ALASKA! TAKING A TAXI TO THE TOP OF DENALI AND STROLLING ON A GLACIER




READING

When I first started teaching Freshman Composition over twenty years ago, I ran across the audiobook version of Charles Kuralt's A Life on the Road. I thought his wonderful storytelling style would provide a great example for my students of how to write a personal memoir (which was their first essay assignment), and so every semester for several years I checked out the worn box of cassette tapes from our local library and played a couple of chapters in class.

One of my favorite chapters, entitled "Flight," was about Kuralt's madcap journey with his photographer and a soundman around Denali in a small Cessna piloted by the legendary Don Sheldon. After circling the mountaintop for a while, Sheldon put the plane down on Ruth Glacier, and Kuralt and his photographer ended up spending the night in a cabin on the mountain built by Sheldon for exhausted climbers but, at the time of Kuralt's visit, inhabited by a Catholic priest. (Those kinds of anomalies tend to occur in Kuralt's essays.)

Kuralt's very visual description of his fantastic celestial voyage and glacial bed and breakfast stuck with me for twenty years, and when we booked a flight around Denali with a landing on Ruth Glacier, I couldn't have been more excited (and yes, nervous that we might end up spending the night up there).
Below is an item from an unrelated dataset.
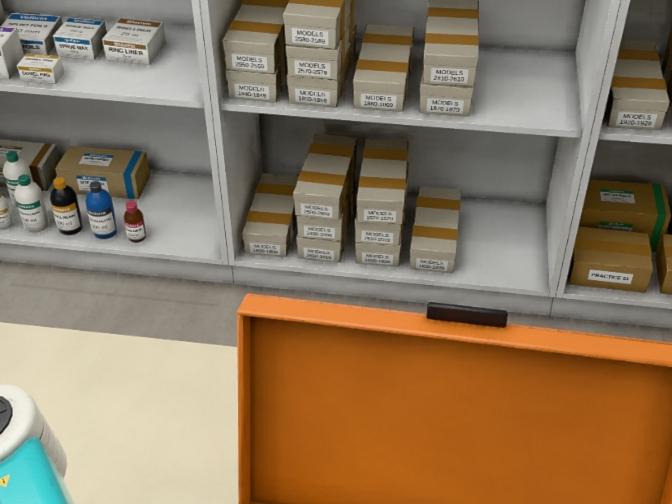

The flight was everything I had hoped for and is probably my favorite experience from our trip to Alaska. Naturally, when we got home I decided I had to find a print copy of Kuralt's story. It was harder than I thought because I couldn't remember which one of Kuralt's books it was in. First I ordered a used copy of On the Road with Charles Kuralt, but that wasn't it. Finally I found the similarly titled A Life on the Road, and voila!, there was the essay. Having shared his experience, I found Kuralt's telling even more appealing than I had twenty years before.
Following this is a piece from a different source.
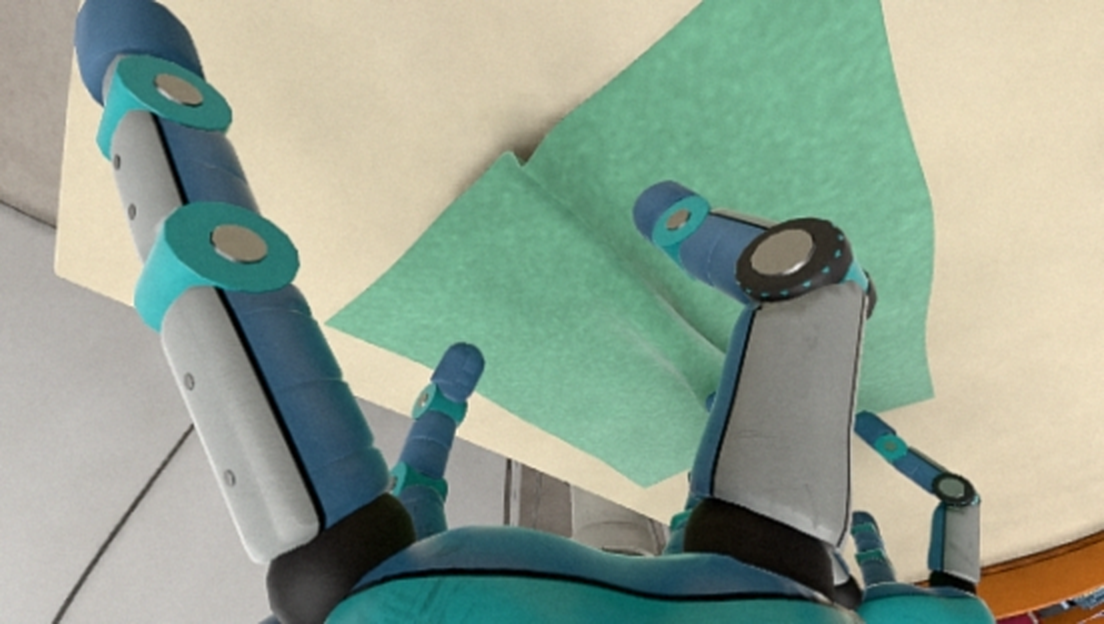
We began our adventure by checking in at Talkeetna Air Taxi at 11:00 AM, where we were each issued a pair of snow boots that fit over our shoes:



We waited around for fifteen minutes or so while our single-engine propeller ski plane was checked over and fueled. Our transport was a de Havilland Otter plane, a plane developed in the 1950s. Impressive durability, but not exactly a confidence builder. I thought we'd be flying in something of more recent vintage.


We climbed aboard with eight other people: another couple, a family of four who I think were Japanese, and a very young couple who were perhaps Amish (the girl wore a long skirt and a white cap):

Bob and I were seated at the back of the plane:

Ready, set, go!

A river winds down the valley like yarn from an unraveled sweater:

We crossed the wide, rippled valley and headed for the mountains in the far distance:

Getting closer! Pictures can't capture the magnificence of these glacier-fed rivers as seen from the air:



Mountain highways made by creeping glaciers came into view over the tops of rocky spires:


And suddenly, the valley was behind us and we were flying high above the mountains, the engine grinding so loudly that Bob and I could only communicate by pointing out the window, squeezing each other's hand, and contorting our faces into "Oh. My. Goodness." expressions:

Our guide/bus driver in Denali National Park the previous day had given us these stats:
* 16% of Denali National Park is covered by glaciers, or 1,475 square miles.
* There were about 750 glaciers in 2012 in Denali, down from 1,100 in 1952.
* The longest glacier in Denali, Kahiltna, is about 45 miles long.
* The deepest glacier in Denali, Ruth Glacier, is about 3,800 feet deep.
* Denali's glaciers are "valley" glaciers, or streams of flowing ice that are confined in steep walled valleys.
* Glaciers store about 75% of the world's fresh water.
* Presently 10% of the land on earth is covered in glacial ice.
* If all land ice melted, the sea level would rise about 230 feet worldwide.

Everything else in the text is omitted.